- Born: 9 February 1947 Mushin, Lagos State, Nigeria
- Died: 15 May 2005 Gbongan, Osun State, Nigeria
- Education: George Washington University
- Occupations: Businessman, politician
- Known for: Politics and business
- Title: Baba Adeeni of Ilobu

= Alabi Hassan Olajoku =

Nigerian businessman and politician

Alhaji Alabi Hassan Olajoku (1947–2005) was a Nigerian businessman and politician, who was murdered by unknown assailant on 15 May 2005.

==Early life==
Alabi Hassan Olajoku was born on February 9, 1947, in Mushin, Lagos State, to the Aristocratic family of Alhaji Kehinde Asani Olajoku (Ile Oloosa Oko), of Isale Imole, llobu, Osun State. His father settled in Waigbo, a vibrant section of Mushin.

Asani Olajoku was a major player in the organized transport business in Lagos and he was one of the largest transporters between the early 1950s and the 1970s, owning one of the largest fleet of vehicles (BOLEKAJA). He was the Ekerin of Waigbo, Mushin, Lagos, Nigeria. Alabi Hassan Olajoku was the first son.

In 1959 Alhaji Hassan Olajoku was enrolled for his primary education at the Mrs. F. Kuti's Class, Owned by the dynamic and reputable educationist, Mrs. Olufunmilayo Ransome Kuti.

==Educational background==
Alhaji Alabi Hassan Olajoku attended Ansaru-deen Grammar School, 63 Randle Avenue, Surulere, Lagos, where he started and completed his secondary education from 1964 to 1968. In 1972, Alhaji went to the US and then attended The North Virginia Community College, Alexandria, Virginia, where he obtained an associate degree in business, and later George Washington University, Washington D.C (Under the sponsorship of Lagos State Government), and obtained a B.B.A (Bachelor of Business Administration) in finance in 1976. He concluded his masters of Business Administration programme in the same university, coming out with an MBA (Finance and Investment) in 1978, before returning to Nigeria in 1979 for his National Youth Service Programme. Hassan remained on the dean's list throughout his stay at George Washington University.

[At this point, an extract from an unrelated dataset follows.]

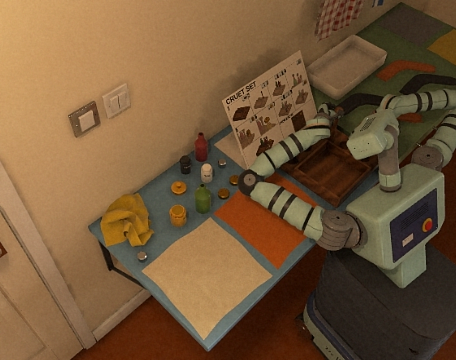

==Professional background==
In 1970 Alhaji Hassan was employed in the overseas department of National Bank of Nigeria Limited on Broad street (Banuso House), Lagos, Nigeria

In 1983, Alhaji Hassan floated his Management Consultancy Firm. One of his firms, Constructive Alternative Limited, was a notable tax consultants to Lagos, Rivers States and Federal Capital, Abuja.

Alhaji Alabi Hassan Olajoku was the chairman and Founder of the defunct Mushin Central Community Bank.

His network of companies also included Lone Star Consulting Limited, Hassan-Olajoku Construction Limited, Hassan-Ola Consultancy and Paramo Development Ventures.

==Political background==
Alhaji Alabi Hassan Olajoku joined active politics in 1987 under the defunct zero party of the military regime of General lbrahim Babangida.

He was the Secretary of the defunct NRC for Lagos State, Nigeria and he helped in forming the then Alliance for Democracy (AD). It is heart-warming that the political seed they sowed had since germinated into the All Progressive Congress (APC), now a solid party that has transformed the political and socio-economic terrains in Nigeria.

==Personal life==
Alhaji Hassan Olajoku was a pious Muslim and he held Islamic religious titles such as the Baba Adeeni of Ilobu Osun State as well as Oganla Adeeni of Alakuko, Lagos State.

Alhaji Alabi Hassan Olajoku was married to Hon. Fausat Hassan Olajoku. Together they had six children and they include Ajibade Olajoku, Babatunde Hassan Olajoku, Dr. Folawiyo Kareem Olajoku, Abisoye Mojeed Olajoku, Toyosi Olajoku and Omoboroji Fasilat Olajoku.

==Later life and murder==
He was at the forefront of developing Osun State in all ramifications, including infrastructure, agriculture, rducation, industry and politics. It was in the course of pursuing this vision and championing the financing and strategy for Rauf Aregbesola's Election as Governor of the State of Osun, that he was brutally killed by unknown gunmen on May 15, 2005, at Gbongan Junction, Osun State, at the age of 58 years.

Rauf Aregbesola became the Governor of Osun on November 26, 2010, which is said to have giving the death of Alabi Hassan Olajoku life, that he did not die in vain. Rauf Aregbesola built an International world park at the very spot he was killed to honour his memory, named Hassan Olajoku Park Gbongan.